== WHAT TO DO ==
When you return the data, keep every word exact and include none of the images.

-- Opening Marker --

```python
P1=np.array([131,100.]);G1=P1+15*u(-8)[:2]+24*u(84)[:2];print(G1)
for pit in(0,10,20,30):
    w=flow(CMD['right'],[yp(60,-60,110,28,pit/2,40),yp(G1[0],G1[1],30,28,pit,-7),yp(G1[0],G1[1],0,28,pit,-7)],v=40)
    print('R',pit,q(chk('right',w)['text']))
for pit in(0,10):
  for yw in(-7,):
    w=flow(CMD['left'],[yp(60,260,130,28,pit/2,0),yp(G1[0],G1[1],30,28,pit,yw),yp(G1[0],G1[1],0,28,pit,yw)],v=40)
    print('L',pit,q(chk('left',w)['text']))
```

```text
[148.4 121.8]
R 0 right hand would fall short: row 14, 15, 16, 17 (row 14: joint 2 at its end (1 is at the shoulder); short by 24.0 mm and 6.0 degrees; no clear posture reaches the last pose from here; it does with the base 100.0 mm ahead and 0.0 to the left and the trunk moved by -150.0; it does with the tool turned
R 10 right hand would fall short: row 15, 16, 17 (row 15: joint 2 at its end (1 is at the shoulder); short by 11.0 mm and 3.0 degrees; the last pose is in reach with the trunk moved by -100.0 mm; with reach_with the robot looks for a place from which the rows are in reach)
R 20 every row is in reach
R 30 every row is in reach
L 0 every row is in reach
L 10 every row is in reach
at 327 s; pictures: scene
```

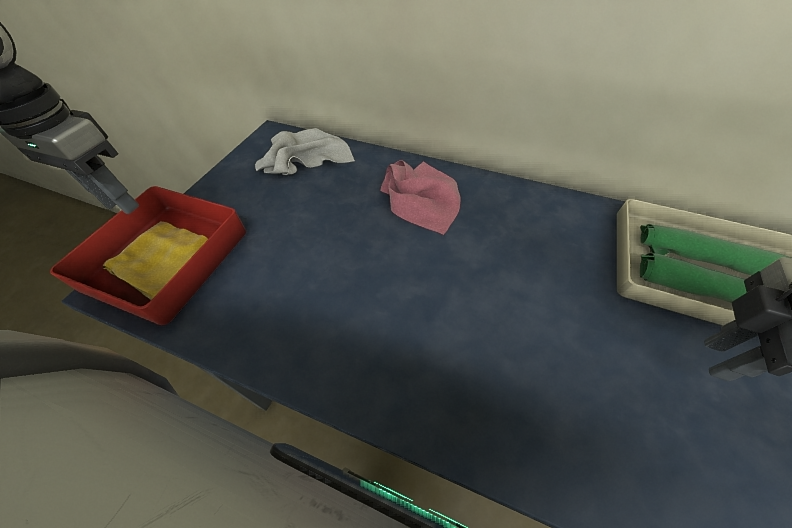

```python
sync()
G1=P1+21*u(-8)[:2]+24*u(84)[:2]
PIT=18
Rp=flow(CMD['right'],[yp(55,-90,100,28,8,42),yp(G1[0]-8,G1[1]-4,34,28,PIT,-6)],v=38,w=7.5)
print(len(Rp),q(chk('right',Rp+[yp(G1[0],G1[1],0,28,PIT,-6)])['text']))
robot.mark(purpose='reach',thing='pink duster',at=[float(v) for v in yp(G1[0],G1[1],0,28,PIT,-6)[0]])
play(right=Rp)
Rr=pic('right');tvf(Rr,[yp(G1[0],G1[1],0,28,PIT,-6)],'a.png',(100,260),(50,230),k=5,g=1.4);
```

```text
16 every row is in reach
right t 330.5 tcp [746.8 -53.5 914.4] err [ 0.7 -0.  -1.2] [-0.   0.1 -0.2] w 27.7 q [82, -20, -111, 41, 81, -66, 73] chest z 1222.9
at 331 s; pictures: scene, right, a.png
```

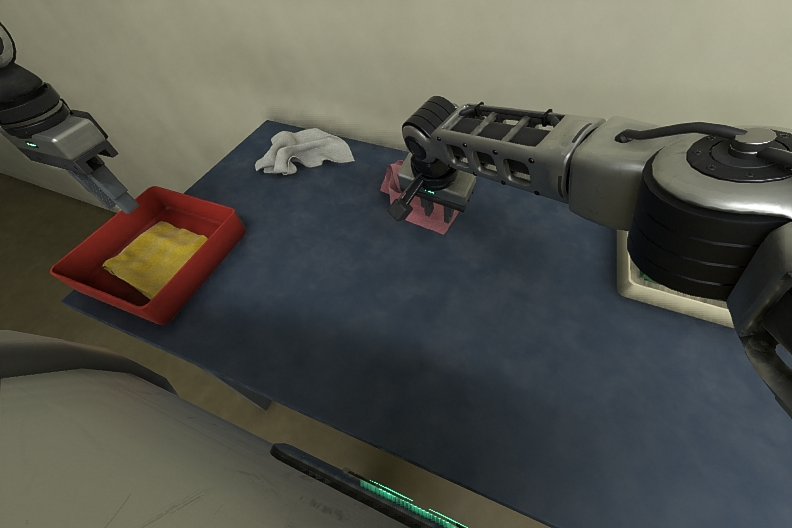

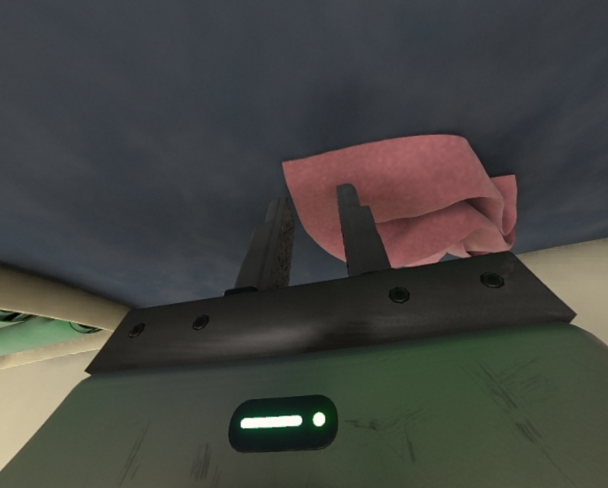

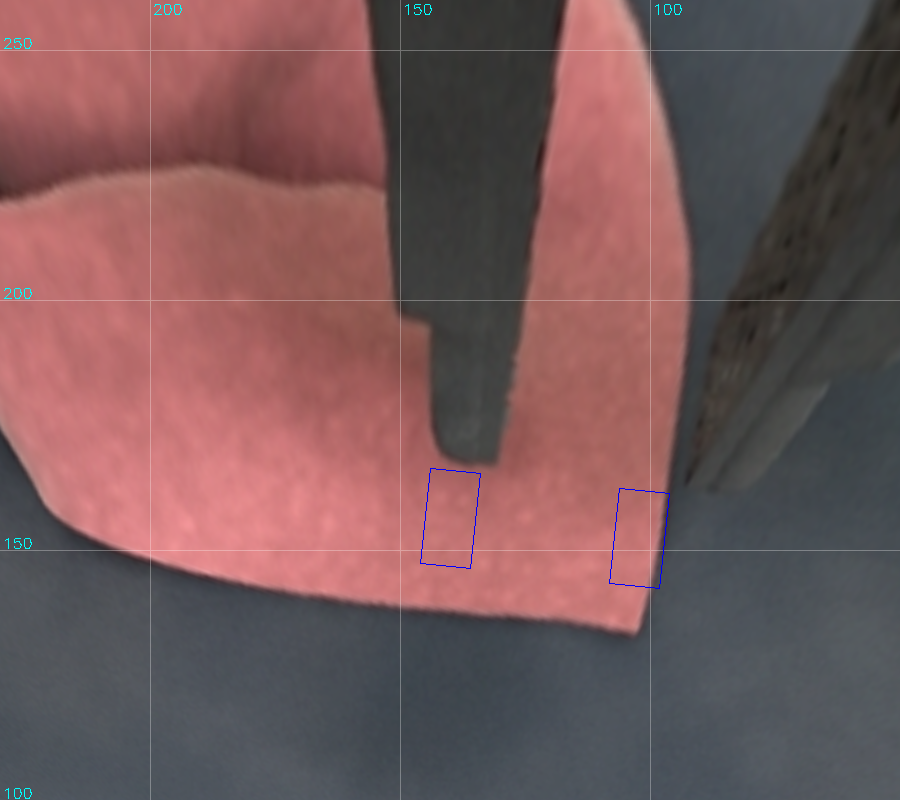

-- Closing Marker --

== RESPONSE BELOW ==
```python
P1=np.array([131,100.]);G1=P1+15*u(-8)[:2]+24*u(84)[:2];print(G1)
for pit in(0,10,20,30):
    w=flow(CMD['right'],[yp(60,-60,110,28,pit/2,40),yp(G1[0],G1[1],30,28,pit,-7),yp(G1[0],G1[1],0,28,pit,-7)],v=40)
    print('R',pit,q(chk('right',w)['text']))
for pit in(0,10):
  for yw in(-7,):
    w=flow(CMD['left'],[yp(60,260,130,28,pit/2,0),yp(G1[0],G1[1],30,28,pit,yw),yp(G1[0],G1[1],0,28,pit,yw)],v=40)
    print('L',pit,q(chk('left',w)['text']))
```

```text
[148.4 121.8]
R 0 right hand would fall short: row 14, 15, 16, 17 (row 14: joint 2 at its end (1 is at the shoulder); short by 24.0 mm and 6.0 degrees; no clear posture reaches the last pose from here; it does with the base 100.0 mm ahead and 0.0 to the left and the trunk moved by -150.0; it does with the tool turned
R 10 right hand would fall short: row 15, 16, 17 (row 15: joint 2 at its end (1 is at the shoulder); short by 11.0 mm and 3.0 degrees; the last pose is in reach with the trunk moved by -100.0 mm; with reach_with the robot looks for a place from which the rows are in reach)
R 20 every row is in reach
R 30 every row is in reach
L 0 every row is in reach
L 10 every row is in reach
at 327 s; pictures: scene
```


```python
sync()
G1=P1+21*u(-8)[:2]+24*u(84)[:2]
PIT=18
Rp=flow(CMD['right'],[yp(55,-90,100,28,8,42),yp(G1[0]-8,G1[1]-4,34,28,PIT,-6)],v=38,w=7.5)
print(len(Rp),q(chk('right',Rp+[yp(G1[0],G1[1],0,28,PIT,-6)])['text']))
robot.mark(purpose='reach',thing='pink duster',at=[float(v) for v in yp(G1[0],G1[1],0,28,PIT,-6)[0]])
play(right=Rp)
Rr=pic('right');tvf(Rr,[yp(G1[0],G1[1],0,28,PIT,-6)],'a.png',(100,260),(50,230),k=5,g=1.4);
```

```text
16 every row is in reach
right t 330.5 tcp [746.8 -53.5 914.4] err [ 0.7 -0.  -1.2] [-0.   0.1 -0.2] w 27.7 q [82, -20, -111, 41, 81, -66, 73] chest z 1222.9
at 331 s; pictures: scene, right, a.png
```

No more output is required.